Addressing his staff at the firm’s yearend party last Friday,  Cllr. Henries uttered this lamentation: “There is public fear about lawyers amid the poor justice system in Liberia.  This fear is riddled with accusations that lawyers receive money and bribe judges to turn justice against the righteous and justify the evildoers.”       

Cautioning the lawyers working for him at his 70 year-old law firm, probably the longest surviving in the nation’s history, Counselor Henries strongly warned them against “unprofessional and unethical practices.  By conducting yourselves professionally and building trust in your clients,” he told them, “the clients will in turn seek after you, instead of you lawyers running after clients.”

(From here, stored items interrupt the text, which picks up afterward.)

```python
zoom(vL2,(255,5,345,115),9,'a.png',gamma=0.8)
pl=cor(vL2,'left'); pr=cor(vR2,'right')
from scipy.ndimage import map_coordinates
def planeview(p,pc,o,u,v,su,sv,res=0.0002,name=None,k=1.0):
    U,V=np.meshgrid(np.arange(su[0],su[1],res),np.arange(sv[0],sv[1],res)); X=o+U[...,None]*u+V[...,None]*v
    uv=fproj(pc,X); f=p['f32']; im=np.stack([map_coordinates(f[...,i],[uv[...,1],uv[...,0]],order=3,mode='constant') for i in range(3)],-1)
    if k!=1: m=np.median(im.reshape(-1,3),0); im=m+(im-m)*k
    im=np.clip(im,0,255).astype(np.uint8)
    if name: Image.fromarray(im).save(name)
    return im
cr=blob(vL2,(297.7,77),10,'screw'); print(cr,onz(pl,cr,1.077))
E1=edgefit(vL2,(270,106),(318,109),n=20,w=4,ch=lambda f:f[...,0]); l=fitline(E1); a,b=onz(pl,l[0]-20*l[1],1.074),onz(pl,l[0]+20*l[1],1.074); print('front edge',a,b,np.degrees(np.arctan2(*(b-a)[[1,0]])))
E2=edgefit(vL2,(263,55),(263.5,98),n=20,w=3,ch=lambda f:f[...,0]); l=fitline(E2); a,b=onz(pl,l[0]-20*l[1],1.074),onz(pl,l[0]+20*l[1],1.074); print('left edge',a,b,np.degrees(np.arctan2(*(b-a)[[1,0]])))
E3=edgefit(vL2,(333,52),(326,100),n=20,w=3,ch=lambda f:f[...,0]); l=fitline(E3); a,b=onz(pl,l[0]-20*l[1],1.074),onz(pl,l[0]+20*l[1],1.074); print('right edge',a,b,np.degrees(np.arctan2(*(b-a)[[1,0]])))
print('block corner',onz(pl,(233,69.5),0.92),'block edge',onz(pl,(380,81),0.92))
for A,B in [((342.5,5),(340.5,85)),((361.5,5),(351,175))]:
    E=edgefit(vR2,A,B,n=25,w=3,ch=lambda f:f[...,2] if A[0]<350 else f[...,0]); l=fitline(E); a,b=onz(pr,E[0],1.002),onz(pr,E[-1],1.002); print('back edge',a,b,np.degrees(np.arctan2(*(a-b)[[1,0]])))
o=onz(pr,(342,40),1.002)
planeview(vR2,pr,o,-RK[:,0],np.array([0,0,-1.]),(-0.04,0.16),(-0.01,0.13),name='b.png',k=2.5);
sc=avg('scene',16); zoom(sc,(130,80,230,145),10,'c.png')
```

A leading Liberian banker recently made this remark: “Liberia has plenty of highly educated people—‘book people’—but there are two things missing among Liberian professionals today: first, competence; and second, confidence, which is always based on one’s capacity to stand for principle.” 

That was what Cllr. Henries was talking about—lawyers who will not enter the trenches of legal malpractice, but live above the fog by sticking to the professional and ethical principles of the trade.

We pray that all lawyers—those working for him and all others—will heed Counselor Henries’ erudite advice and in so doing, elevate the legal profession to the level where it ought to be, the envy of all professions.